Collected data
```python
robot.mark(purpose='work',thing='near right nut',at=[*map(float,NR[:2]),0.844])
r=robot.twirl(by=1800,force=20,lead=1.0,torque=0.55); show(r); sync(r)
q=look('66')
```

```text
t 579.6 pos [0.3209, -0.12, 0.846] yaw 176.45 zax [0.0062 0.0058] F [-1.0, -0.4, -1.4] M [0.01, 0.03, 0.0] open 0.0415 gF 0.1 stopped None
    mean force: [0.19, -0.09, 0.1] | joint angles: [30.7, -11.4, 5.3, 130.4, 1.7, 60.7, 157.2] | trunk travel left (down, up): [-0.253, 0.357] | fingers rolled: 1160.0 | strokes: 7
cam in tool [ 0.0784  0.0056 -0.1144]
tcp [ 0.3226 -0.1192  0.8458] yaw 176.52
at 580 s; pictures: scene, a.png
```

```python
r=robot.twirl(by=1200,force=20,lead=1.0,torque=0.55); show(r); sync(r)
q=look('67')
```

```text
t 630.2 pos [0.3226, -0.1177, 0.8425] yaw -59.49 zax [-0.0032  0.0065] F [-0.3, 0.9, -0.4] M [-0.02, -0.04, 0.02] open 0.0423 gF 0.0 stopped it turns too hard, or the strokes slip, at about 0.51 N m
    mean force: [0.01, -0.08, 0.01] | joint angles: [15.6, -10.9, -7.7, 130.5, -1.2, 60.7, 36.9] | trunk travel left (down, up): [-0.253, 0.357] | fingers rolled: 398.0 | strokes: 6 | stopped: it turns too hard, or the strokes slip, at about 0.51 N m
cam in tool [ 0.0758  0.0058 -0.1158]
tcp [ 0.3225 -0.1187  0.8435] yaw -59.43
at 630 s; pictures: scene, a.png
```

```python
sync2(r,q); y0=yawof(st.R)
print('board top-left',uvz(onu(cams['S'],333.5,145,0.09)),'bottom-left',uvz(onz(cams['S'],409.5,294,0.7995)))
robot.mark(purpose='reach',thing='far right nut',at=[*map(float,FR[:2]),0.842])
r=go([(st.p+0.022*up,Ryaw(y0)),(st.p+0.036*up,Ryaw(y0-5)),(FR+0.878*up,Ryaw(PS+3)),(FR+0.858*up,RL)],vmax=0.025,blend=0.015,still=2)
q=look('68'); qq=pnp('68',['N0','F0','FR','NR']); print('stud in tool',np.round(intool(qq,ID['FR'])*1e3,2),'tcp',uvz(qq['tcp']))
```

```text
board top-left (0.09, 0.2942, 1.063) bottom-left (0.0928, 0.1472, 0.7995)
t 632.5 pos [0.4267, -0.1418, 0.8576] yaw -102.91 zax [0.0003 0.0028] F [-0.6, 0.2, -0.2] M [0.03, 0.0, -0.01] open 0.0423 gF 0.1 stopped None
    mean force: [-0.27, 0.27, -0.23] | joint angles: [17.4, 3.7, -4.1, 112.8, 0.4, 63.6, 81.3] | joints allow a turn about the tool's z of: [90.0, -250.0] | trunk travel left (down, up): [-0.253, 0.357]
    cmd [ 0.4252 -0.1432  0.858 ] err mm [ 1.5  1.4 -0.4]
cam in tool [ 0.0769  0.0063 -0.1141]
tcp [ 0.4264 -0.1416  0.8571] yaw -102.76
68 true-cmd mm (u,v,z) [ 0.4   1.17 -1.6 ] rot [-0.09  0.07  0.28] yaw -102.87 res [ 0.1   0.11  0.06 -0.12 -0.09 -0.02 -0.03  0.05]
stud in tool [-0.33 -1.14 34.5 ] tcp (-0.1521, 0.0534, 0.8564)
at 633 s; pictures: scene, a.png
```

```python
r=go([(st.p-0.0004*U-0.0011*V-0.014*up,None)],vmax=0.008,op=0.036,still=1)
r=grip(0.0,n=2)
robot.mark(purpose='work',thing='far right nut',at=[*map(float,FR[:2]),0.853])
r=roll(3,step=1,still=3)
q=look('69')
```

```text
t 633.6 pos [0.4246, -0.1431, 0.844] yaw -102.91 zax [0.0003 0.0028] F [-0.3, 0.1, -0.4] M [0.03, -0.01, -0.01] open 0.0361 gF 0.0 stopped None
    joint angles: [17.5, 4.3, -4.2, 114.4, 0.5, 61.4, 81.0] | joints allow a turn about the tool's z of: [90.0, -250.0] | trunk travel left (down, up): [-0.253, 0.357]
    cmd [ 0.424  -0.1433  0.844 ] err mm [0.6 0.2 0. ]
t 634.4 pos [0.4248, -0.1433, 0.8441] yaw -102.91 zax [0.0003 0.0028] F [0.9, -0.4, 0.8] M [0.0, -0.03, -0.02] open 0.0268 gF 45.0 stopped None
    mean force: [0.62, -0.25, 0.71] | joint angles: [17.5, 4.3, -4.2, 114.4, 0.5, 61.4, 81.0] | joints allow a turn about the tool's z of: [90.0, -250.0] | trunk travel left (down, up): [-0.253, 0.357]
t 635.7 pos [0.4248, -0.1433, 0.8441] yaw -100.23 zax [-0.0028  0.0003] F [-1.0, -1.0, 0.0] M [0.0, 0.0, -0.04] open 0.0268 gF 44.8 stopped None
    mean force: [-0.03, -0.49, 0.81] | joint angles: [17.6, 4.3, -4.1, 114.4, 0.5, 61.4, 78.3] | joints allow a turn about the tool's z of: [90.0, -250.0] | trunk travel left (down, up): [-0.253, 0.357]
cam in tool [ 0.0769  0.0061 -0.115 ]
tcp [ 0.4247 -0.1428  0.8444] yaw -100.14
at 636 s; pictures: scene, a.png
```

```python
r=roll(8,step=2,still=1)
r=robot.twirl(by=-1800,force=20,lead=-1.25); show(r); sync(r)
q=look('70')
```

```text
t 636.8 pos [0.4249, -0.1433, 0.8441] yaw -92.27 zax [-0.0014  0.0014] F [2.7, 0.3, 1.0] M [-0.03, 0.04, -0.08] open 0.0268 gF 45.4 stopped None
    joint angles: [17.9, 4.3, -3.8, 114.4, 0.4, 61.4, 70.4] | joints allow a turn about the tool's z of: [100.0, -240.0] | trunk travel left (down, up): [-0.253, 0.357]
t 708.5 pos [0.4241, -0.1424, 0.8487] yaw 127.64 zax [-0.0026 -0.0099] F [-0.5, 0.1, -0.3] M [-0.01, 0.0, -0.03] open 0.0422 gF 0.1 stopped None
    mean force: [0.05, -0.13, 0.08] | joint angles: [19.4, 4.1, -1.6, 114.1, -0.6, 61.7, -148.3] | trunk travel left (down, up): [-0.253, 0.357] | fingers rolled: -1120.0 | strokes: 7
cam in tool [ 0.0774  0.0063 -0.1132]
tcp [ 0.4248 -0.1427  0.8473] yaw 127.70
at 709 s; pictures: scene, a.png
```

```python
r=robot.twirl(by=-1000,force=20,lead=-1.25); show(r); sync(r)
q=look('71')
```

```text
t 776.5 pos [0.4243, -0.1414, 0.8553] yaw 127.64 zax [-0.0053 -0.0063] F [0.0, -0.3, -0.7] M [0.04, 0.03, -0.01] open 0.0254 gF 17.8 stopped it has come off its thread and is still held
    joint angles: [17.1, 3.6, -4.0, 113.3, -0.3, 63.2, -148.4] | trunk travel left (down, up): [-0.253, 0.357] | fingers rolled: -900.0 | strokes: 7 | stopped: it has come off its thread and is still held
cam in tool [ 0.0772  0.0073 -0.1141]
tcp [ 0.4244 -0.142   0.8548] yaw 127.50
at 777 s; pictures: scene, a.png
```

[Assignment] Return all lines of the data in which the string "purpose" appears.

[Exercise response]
robot.mark(purpose='work',thing='near right nut',at=[*map(float,NR[:2]),0.844])
robot.mark(purpose='reach',thing='far right nut',at=[*map(float,FR[:2]),0.842])
robot.mark(purpose='work',thing='far right nut',at=[*map(float,FR[:2]),0.853])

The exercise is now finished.